本意に反して矜持の部分を、誤解を受けることなく文章で説明することは骨が折れる作業であったと思います。

また、宇野さんがおっしゃるとおり、本当に最終段階では、いろいろな思いが錯綜し、要望という形でかなりご負担をかけてしまい恐縮しております。

しかし、設計の最終段階に入ってからの緻密なやり取り、特に仕上げや予算調整の緊張感のあるやり取り、これらをふまえての矜持の部分の説明、こういった真摯なコミュニケーションの積み上げを経て、私の宇野さんに対する信頼は強固なものとなりました。
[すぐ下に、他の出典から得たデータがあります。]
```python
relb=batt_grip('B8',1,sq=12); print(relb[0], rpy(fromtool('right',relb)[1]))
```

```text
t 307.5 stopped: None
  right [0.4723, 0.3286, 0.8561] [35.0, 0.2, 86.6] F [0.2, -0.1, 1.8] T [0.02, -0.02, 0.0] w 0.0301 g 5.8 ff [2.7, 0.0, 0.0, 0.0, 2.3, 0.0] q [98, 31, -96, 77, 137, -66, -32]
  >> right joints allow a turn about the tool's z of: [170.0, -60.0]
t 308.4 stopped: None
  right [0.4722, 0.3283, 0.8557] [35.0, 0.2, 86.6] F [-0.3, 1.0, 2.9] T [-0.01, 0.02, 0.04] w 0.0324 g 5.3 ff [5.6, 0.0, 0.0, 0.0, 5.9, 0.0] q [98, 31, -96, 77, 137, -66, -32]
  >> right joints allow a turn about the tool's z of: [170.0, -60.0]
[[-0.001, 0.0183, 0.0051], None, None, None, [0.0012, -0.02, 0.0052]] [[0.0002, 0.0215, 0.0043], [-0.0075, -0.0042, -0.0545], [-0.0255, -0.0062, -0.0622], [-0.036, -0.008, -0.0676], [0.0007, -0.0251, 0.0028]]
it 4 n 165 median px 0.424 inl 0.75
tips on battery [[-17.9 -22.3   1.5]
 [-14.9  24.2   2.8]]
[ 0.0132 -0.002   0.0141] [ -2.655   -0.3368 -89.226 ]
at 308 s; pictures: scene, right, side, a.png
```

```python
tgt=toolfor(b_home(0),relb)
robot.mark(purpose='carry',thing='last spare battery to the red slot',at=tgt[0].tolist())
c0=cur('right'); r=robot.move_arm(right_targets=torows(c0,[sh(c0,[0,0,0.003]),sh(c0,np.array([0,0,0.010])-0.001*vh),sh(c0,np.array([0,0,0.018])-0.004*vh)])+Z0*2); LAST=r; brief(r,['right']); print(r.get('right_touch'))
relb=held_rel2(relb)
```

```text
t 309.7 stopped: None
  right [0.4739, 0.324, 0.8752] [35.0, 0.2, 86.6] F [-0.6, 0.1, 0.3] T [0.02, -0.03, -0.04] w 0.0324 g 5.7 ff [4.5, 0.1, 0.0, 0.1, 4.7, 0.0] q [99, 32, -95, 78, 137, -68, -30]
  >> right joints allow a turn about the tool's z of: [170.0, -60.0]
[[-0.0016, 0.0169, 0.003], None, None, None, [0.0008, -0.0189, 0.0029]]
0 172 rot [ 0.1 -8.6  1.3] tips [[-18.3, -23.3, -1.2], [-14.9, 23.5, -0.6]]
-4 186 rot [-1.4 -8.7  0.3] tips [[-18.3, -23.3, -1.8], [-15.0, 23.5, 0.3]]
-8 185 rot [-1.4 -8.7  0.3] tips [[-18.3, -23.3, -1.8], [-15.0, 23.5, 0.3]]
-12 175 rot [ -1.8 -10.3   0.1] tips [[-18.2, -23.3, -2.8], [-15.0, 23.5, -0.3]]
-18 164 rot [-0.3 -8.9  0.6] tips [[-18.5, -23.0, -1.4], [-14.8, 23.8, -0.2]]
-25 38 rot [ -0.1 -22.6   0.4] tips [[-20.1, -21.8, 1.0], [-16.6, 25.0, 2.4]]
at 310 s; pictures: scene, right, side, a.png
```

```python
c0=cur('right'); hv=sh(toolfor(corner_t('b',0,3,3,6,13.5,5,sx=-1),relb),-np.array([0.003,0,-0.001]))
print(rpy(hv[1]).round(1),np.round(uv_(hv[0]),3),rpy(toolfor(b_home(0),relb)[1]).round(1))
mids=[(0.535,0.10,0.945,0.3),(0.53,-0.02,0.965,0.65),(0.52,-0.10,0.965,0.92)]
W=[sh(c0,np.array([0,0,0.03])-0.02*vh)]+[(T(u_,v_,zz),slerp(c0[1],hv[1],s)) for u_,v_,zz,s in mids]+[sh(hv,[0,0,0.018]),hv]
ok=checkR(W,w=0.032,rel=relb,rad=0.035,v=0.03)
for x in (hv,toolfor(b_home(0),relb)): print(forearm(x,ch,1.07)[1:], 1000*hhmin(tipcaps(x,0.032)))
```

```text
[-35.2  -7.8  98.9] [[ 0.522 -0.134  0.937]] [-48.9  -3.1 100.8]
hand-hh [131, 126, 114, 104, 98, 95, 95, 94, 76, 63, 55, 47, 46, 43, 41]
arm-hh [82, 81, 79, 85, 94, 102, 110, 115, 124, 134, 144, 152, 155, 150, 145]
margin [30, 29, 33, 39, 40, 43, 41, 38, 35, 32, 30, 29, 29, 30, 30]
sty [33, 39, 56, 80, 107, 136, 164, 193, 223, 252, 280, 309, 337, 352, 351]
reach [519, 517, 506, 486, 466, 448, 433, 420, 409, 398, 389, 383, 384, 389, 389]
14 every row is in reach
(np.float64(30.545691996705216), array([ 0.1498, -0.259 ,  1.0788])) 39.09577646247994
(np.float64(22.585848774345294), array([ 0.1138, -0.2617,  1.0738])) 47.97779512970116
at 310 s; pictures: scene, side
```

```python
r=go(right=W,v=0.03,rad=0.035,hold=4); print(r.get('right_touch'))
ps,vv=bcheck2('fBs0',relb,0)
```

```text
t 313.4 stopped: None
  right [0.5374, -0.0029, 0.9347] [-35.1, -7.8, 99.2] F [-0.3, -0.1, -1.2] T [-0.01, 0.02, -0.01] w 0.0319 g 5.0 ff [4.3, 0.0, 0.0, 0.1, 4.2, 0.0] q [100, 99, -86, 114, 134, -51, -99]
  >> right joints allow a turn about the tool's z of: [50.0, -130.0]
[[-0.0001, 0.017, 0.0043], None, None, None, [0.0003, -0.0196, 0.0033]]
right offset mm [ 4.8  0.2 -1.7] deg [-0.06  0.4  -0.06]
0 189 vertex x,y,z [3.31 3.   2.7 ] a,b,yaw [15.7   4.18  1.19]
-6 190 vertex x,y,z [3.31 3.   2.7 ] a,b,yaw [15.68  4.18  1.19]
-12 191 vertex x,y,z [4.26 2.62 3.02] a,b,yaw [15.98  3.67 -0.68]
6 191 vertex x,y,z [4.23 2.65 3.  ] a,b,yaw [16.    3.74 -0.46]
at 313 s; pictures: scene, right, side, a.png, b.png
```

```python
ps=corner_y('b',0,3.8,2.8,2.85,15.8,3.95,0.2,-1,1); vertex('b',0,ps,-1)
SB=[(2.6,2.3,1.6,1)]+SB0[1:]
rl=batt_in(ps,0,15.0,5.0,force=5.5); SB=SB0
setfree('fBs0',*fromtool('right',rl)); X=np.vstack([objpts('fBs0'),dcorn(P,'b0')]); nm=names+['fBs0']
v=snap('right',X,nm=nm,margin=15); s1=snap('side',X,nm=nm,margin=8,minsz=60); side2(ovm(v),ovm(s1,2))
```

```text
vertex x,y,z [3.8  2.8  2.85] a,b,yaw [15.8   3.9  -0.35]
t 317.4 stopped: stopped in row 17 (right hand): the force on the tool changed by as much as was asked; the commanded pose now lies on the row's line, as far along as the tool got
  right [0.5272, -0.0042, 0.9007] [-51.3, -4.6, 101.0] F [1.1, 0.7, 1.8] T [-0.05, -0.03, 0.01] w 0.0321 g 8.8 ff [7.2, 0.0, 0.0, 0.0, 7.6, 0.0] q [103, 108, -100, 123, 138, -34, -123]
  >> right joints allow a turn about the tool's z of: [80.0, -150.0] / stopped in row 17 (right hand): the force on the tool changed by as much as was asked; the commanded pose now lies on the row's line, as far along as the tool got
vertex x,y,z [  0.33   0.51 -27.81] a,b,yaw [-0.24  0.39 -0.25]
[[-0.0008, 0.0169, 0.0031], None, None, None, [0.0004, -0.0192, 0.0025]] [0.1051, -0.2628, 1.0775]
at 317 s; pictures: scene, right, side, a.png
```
例えば、最初に会った時に宇野さんが、これが私の方針ですと言って矜持の部分をもし説明されていたら、このような信頼は気付けなかったと思います。むやみに本音トークをすればいいというわけではないのです。

漠然とした頭の中もかなりクリアになってきました。
建物も厳しいコスト意識のもと様々な案が研ぎ澄まされて、洗練されたものになってきました。

これからこれを形にする作業も、さらに大変だとは思います。
あえてここでは、完璧な家を造ってくださいとは言いません。
宇野さんが、現場で悩み、もがき苦しんで造った家に私は住みたいです。